For the near term (few years) the perceived value of this "safer" currency is further reduced by other (central banks) attitude that the US economy (inflation) is in trouble (right or wrong). Also a general distrust for the US and other developed countries adds further to an alternative investment in PM's.
As long as there are so many unstable world factors and US$ problems of one form or another even if it is the #1 currency, PM is here to stay inflation or not.

So there you have it.  FIL speaks!


Jack Crooks
Black Swan Capital


 JR here ...

I received some very good feedback after yesterday’s piece on crude oil and the geopolitical environment.

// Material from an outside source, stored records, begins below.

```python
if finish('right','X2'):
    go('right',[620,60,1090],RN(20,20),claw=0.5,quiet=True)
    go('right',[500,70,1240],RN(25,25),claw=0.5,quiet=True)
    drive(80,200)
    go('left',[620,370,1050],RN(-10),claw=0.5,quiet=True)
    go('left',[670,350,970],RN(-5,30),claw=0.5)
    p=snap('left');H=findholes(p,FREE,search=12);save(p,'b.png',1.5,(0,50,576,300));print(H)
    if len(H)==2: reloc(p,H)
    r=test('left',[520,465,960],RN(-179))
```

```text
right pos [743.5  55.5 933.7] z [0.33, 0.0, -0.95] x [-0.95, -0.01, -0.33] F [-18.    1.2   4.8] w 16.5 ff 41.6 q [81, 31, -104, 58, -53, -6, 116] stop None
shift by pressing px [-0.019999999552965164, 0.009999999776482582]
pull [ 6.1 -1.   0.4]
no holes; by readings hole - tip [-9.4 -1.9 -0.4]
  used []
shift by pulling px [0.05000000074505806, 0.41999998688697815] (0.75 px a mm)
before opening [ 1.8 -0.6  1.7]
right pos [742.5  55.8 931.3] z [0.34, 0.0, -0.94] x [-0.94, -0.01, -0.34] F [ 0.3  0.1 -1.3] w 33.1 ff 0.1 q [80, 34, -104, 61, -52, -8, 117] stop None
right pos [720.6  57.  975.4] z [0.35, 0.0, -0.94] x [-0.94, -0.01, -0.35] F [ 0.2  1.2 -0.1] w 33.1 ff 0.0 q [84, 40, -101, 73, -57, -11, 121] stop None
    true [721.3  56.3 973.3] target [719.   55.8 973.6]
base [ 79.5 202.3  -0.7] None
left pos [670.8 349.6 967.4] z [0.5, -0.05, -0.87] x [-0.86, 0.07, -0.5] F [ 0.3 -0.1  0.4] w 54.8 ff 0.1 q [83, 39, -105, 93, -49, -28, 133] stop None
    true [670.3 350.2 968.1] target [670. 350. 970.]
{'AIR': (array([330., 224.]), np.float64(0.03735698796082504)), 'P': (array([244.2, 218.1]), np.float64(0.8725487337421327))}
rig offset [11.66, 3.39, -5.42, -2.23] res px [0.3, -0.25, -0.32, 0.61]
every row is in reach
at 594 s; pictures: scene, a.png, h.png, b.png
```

I want to share some of the reader responses with you (my comments at the end):

1) European Brent, which is more directly influenced by events in the ME than US light crude, tells a different story...
  [Chart available in PDF format only.]

2) When analyzing global crude oil prices you must be careful not to use WTI pricing. It is being affected by a glut of Canadian crude into Cushing, OK. Global prices are reflected more by Brent crude pricing in London for the European market which is being impacted somewhat by Egypt, Libya, etc.

3) Gentlemen, 
Appreciate your endeavors, thank you.
On your chart, note the breakdown in oil price beginning Feb 4th. An Islamic leader in Iran gave a speech on that date. GLD and SLV began recoveries that day. Could it be that speech triggered several players to unload oil and buy metals? Or am I just paranoid?

Indeed, Brent crude is more globally traded and its price has certainly has become more susceptible to geopolitics lately. Very likely this is exactly what has led Brent to trade at a significant premium to WTI over the last several weeks (and maybe too the glut of Canadian oil into Cushing, as mentioned above.) Historically though, the two contracts respond rather identically to such events.

I simply thought it was worth noting that WTI crude could be telling us something about the perception of the global supply/demand situation. On this long-term chart you can see the notable difference in the way the two have been trading since January. WTI in orange; Brent in black:

 [Chart available in PDF format only.]
As I posed to reader KA yesterday, maybe the question that needs to be answered is this:

Will WTI play catch-up, or will Brent sink once the geopolitical driver begins to subside?

No doubt, WTI has made some strides yesterday and today. It’s now testing the triple top I noted in yesterday’s comments:

  [Chart available in PDF format only.]

WTI crude made short work of the 50-day moving average I talked about yesterday and is now at the top of the 50-day MA Bollinger Band range. Let’s see how things pan out at this resistance level. Time to play catch-up to Brent?

Don’t forget that my new commodities newsletter – I am calling it Commodities Essential¬ – will be launched early next week. Its details and focus will be unveiled starting tomorrow and through the rest of the week.

Because the geopolitical landscape is burning, I will surely be watching crude oil’s every move. Gold, too, is on my radar as it shakes off its recent correction and starts feeling seeing safe-haven inflows. To that point, I do not think JDC with his above comments is paranoid – he made an excellent connection that exemplifies the safe-haven nature of the yellow metal.  

Thanks again for the comments – I do appreciate the feedback.